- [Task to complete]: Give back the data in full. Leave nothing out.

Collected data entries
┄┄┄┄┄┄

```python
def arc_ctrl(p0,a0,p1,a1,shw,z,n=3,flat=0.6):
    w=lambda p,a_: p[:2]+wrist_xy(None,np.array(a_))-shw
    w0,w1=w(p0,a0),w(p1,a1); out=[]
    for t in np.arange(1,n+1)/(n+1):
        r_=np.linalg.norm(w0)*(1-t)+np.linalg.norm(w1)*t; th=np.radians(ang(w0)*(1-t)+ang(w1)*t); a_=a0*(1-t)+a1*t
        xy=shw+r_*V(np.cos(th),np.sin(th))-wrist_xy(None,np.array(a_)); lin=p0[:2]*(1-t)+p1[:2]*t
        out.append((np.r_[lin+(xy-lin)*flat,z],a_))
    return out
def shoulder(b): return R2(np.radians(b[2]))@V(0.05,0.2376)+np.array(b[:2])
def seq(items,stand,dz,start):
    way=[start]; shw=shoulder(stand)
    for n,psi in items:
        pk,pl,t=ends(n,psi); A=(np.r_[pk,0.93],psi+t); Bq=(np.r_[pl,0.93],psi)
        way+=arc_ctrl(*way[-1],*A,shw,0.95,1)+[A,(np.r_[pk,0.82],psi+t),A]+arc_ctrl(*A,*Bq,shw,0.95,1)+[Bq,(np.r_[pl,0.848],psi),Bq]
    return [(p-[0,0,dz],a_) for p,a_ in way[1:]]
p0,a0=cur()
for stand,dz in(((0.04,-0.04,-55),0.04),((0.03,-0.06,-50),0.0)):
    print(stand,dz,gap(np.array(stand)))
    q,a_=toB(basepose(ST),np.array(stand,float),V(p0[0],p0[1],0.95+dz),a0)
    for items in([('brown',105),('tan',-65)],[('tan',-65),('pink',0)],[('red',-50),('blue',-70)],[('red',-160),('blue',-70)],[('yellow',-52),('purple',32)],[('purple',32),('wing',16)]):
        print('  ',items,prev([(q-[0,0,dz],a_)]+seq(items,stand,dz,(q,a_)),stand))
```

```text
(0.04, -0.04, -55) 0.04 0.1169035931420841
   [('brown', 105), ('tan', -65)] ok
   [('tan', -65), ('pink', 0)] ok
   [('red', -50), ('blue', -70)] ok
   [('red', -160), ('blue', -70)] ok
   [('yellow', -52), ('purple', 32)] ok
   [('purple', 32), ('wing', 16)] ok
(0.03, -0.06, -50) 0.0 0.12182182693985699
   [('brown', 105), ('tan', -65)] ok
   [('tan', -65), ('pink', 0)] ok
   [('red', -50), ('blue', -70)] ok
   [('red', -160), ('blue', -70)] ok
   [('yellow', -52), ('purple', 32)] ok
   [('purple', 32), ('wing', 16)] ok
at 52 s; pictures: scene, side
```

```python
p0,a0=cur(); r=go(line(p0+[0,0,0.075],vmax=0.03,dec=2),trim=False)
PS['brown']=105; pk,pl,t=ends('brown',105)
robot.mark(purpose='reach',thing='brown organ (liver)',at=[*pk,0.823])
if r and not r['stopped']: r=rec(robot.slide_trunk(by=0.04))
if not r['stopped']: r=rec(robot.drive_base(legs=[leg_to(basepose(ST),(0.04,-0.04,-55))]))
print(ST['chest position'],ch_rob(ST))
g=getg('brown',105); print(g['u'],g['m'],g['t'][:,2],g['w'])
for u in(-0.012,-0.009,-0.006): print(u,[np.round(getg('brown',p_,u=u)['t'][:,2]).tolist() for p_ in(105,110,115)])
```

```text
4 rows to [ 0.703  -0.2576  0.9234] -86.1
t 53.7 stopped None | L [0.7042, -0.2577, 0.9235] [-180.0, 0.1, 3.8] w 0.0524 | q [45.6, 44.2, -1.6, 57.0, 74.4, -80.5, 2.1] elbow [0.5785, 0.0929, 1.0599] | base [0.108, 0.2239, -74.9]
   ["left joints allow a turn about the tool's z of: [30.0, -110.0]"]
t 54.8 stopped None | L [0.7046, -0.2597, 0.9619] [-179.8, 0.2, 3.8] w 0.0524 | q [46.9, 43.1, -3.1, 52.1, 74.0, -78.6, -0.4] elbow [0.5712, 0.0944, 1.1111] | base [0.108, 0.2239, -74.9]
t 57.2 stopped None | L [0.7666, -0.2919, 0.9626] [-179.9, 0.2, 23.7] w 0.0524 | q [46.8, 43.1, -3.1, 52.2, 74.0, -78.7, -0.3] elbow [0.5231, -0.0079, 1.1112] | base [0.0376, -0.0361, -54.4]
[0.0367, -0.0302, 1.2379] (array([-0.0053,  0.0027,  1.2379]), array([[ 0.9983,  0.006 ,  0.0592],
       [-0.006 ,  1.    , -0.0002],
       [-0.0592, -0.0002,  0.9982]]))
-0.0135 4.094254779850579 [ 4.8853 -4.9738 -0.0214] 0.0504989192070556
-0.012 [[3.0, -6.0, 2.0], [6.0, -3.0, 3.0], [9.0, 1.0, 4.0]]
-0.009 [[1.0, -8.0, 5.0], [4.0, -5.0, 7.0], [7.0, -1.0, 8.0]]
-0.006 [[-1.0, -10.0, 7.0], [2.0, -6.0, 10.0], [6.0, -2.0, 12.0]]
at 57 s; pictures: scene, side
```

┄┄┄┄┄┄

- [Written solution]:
```python
def arc_ctrl(p0,a0,p1,a1,shw,z,n=3,flat=0.6):
    w=lambda p,a_: p[:2]+wrist_xy(None,np.array(a_))-shw
    w0,w1=w(p0,a0),w(p1,a1); out=[]
    for t in np.arange(1,n+1)/(n+1):
        r_=np.linalg.norm(w0)*(1-t)+np.linalg.norm(w1)*t; th=np.radians(ang(w0)*(1-t)+ang(w1)*t); a_=a0*(1-t)+a1*t
        xy=shw+r_*V(np.cos(th),np.sin(th))-wrist_xy(None,np.array(a_)); lin=p0[:2]*(1-t)+p1[:2]*t
        out.append((np.r_[lin+(xy-lin)*flat,z],a_))
    return out
def shoulder(b): return R2(np.radians(b[2]))@V(0.05,0.2376)+np.array(b[:2])
def seq(items,stand,dz,start):
    way=[start]; shw=shoulder(stand)
    for n,psi in items:
        pk,pl,t=ends(n,psi); A=(np.r_[pk,0.93],psi+t); Bq=(np.r_[pl,0.93],psi)
        way+=arc_ctrl(*way[-1],*A,shw,0.95,1)+[A,(np.r_[pk,0.82],psi+t),A]+arc_ctrl(*A,*Bq,shw,0.95,1)+[Bq,(np.r_[pl,0.848],psi),Bq]
    return [(p-[0,0,dz],a_) for p,a_ in way[1:]]
p0,a0=cur()
for stand,dz in(((0.04,-0.04,-55),0.04),((0.03,-0.06,-50),0.0)):
    print(stand,dz,gap(np.array(stand)))
    q,a_=toB(basepose(ST),np.array(stand,float),V(p0[0],p0[1],0.95+dz),a0)
    for items in([('brown',105),('tan',-65)],[('tan',-65),('pink',0)],[('red',-50),('blue',-70)],[('red',-160),('blue',-70)],[('yellow',-52),('purple',32)],[('purple',32),('wing',16)]):
        print('  ',items,prev([(q-[0,0,dz],a_)]+seq(items,stand,dz,(q,a_)),stand))
```

```text
(0.04, -0.04, -55) 0.04 0.1169035931420841
   [('brown', 105), ('tan', -65)] ok
   [('tan', -65), ('pink', 0)] ok
   [('red', -50), ('blue', -70)] ok
   [('red', -160), ('blue', -70)] ok
   [('yellow', -52), ('purple', 32)] ok
   [('purple', 32), ('wing', 16)] ok
(0.03, -0.06, -50) 0.0 0.12182182693985699
   [('brown', 105), ('tan', -65)] ok
   [('tan', -65), ('pink', 0)] ok
   [('red', -50), ('blue', -70)] ok
   [('red', -160), ('blue', -70)] ok
   [('yellow', -52), ('purple', 32)] ok
   [('purple', 32), ('wing', 16)] ok
at 52 s; pictures: scene, side
```

```python
p0,a0=cur(); r=go(line(p0+[0,0,0.075],vmax=0.03,dec=2),trim=False)
PS['brown']=105; pk,pl,t=ends('brown',105)
robot.mark(purpose='reach',thing='brown organ (liver)',at=[*pk,0.823])
if r and not r['stopped']: r=rec(robot.slide_trunk(by=0.04))
if not r['stopped']: r=rec(robot.drive_base(legs=[leg_to(basepose(ST),(0.04,-0.04,-55))]))
print(ST['chest position'],ch_rob(ST))
g=getg('brown',105); print(g['u'],g['m'],g['t'][:,2],g['w'])
for u in(-0.012,-0.009,-0.006): print(u,[np.round(getg('brown',p_,u=u)['t'][:,2]).tolist() for p_ in(105,110,115)])
```

```text
4 rows to [ 0.703  -0.2576  0.9234] -86.1
t 53.7 stopped None | L [0.7042, -0.2577, 0.9235] [-180.0, 0.1, 3.8] w 0.0524 | q [45.6, 44.2, -1.6, 57.0, 74.4, -80.5, 2.1] elbow [0.5785, 0.0929, 1.0599] | base [0.108, 0.2239, -74.9]
   ["left joints allow a turn about the tool's z of: [30.0, -110.0]"]
t 54.8 stopped None | L [0.7046, -0.2597, 0.9619] [-179.8, 0.2, 3.8] w 0.0524 | q [46.9, 43.1, -3.1, 52.1, 74.0, -78.6, -0.4] elbow [0.5712, 0.0944, 1.1111] | base [0.108, 0.2239, -74.9]
t 57.2 stopped None | L [0.7666, -0.2919, 0.9626] [-179.9, 0.2, 23.7] w 0.0524 | q [46.8, 43.1, -3.1, 52.2, 74.0, -78.7, -0.3] elbow [0.5231, -0.0079, 1.1112] | base [0.0376, -0.0361, -54.4]
[0.0367, -0.0302, 1.2379] (array([-0.0053,  0.0027,  1.2379]), array([[ 0.9983,  0.006 ,  0.0592],
       [-0.006 ,  1.    , -0.0002],
       [-0.0592, -0.0002,  0.9982]]))
-0.0135 4.094254779850579 [ 4.8853 -4.9738 -0.0214] 0.0504989192070556
-0.012 [[3.0, -6.0, 2.0], [6.0, -3.0, 3.0], [9.0, 1.0, 4.0]]
-0.009 [[1.0, -8.0, 5.0], [4.0, -5.0, 7.0], [7.0, -1.0, 8.0]]
-0.006 [[-1.0, -10.0, 7.0], [2.0, -6.0, 10.0], [6.0, -2.0, 12.0]]
at 57 s; pictures: scene, side
```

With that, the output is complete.